Increasing tree coverage outside forests - GulfToday

Increasing tree coverage outside forests

Meena Janardhan

Writer/Editor/Consultant. She has over 25 years of experience in the fields of environmental journalism and publishing.

Illustrative image.

Representational image.

A new initiative to increase tree coverage outside of forest lands in India in a bid to support global climate change mitigation and adaptation goals has been announced by the US and India.

The ‘Trees Outside Forests in India’ (TOFI) initiative is a new USD 25 million programme will bring together farmers, companies, and private institutions in India to rapidly expand tree coverage outside of traditional forests by 2.8 million hectares.

As the TOFI website explains, trees not only grow in forests but also beyond: in farms, pastures, meadows, parks, cities, along roads, rivers and across other non-forested landscapes. These trees outside of designated ‘forest’ areas are categorized as ‘Trees Outside Forests’. These trees help people thrive and survive. They provide food, materials, income, employment and livelihoods for millions of people and vital ecosystem services like clean air and water, habitat for animals, and help in climate regulation.
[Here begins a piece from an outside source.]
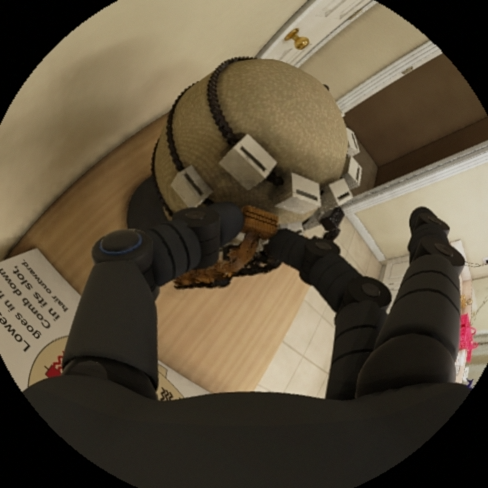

They can also can help save our forests. Vast swathes of the world’s forests are being destroyed every day: mainly for agriculture, forest products (like food, paper, wood) and infrastructure development. TOF-based timber and medicinal products are emerging as major alternatives to products sourced from forests and can significantly reduce the pressure on forests.

“The Ministry of Environment, Forest, and Climate Change, the Government of India and the US Agency for International Development (USAID), on September 8, 2022, announced the launch of a new program, “Trees Outside Forests in India,” US Embassy in India said in a press statement, adding that the move will enhance carbon sequestration, support local communities, and strengthen the climate resilience of agriculture.
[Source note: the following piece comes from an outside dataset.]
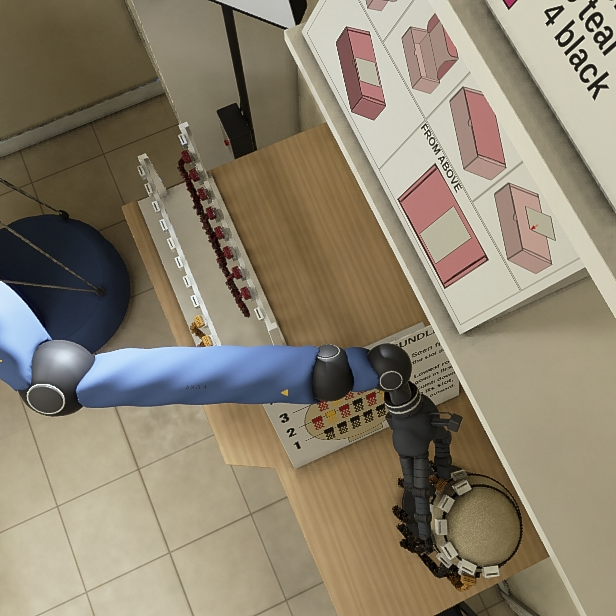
The programme will bring together farmers, companies, and private institutions in India to rapidly expand tree coverage outside of traditional forests by 28 lakh hectares. Through agroforestry, or integrating trees into farming systems, the program will improve the resilience of farming systems while increasing the income of farmers. The initiative will also use innovative financing models and leverage India’s private sector to promote tree-based enterprises, helping to create sustainable markets and improve rural economies and livelihoods, with the potential to benefit more than 13 million people.

The purpose of the activity is to expand the planting of trees outside of forests in India for enhanced provision of ecosystem services, especially carbon sequestration, and increased inclusive economic opportunities. Through the TOFI activity, USAID/India will support the Government of India and other stakeholders to increase the uptake of trees outside of forests in India by: strengthening an enabling environment that promotes and incentivizes planting of trees; increasing economic opportunities from trees outside of forests; and improving access to information to help scale planting trees outside forests in the country.

Implemented by a consortium led by the Center for International Forestry Research (CIFOR) and World Agroforestry (ICRAF), the program will be implemented in seven states including Andhra Pradesh, Assam, Haryana, Odisha, Rajasthan, Tamil Nadu, and Uttar Pradesh.

Announcing the launch, the Secretary for Environment, Forest, and Climate Change, Leena Nandan, said, “India and the U.S. are firmly committed to working closely in many areas including the forestry sector. At the global level, India is playing a prominent role in forming and shaping affirmative responses to the challenges faced by the forest and environment sector. India has undertaken rapid economic growth while successfully conserving and enhancing its forest resources and would continue to do so through strategic planning and focused implementation”.

Highlighting the US-India cooperation on climate change and forestry, the US Charge d’Affaires Patricia A Lacina, said, “As one of the world’s largest economies and a global leader in science and innovation, India plays a critical role in helping solve the climate crisis. This new program builds on the enduring US-India partnership to tackle the climate crisis by enhancing carbon sequestration and bolstering resilience in the face of climate threats. India’s achievements on these issues can provide models for the world.

As reported by the PTI, growing trees in agroforestry systems — a landscape restoration technique where farmers add trees to their land — and in and near cities can offer many environmental and socioeconomic benefits, according to a study by the World Resources Institute (WRI) India.

The study by the global research non-profit organization also identified 10 types of incentives — seven monetary and three non-monetary — that policymakers use to encourage farmers to grow trees. Subsidies for planting material like saplings and infrastructure — greenhouses and irrigation — emerged as the most commonly available and utilized incentives, followed by direct technical assistance to farmers from government agencies.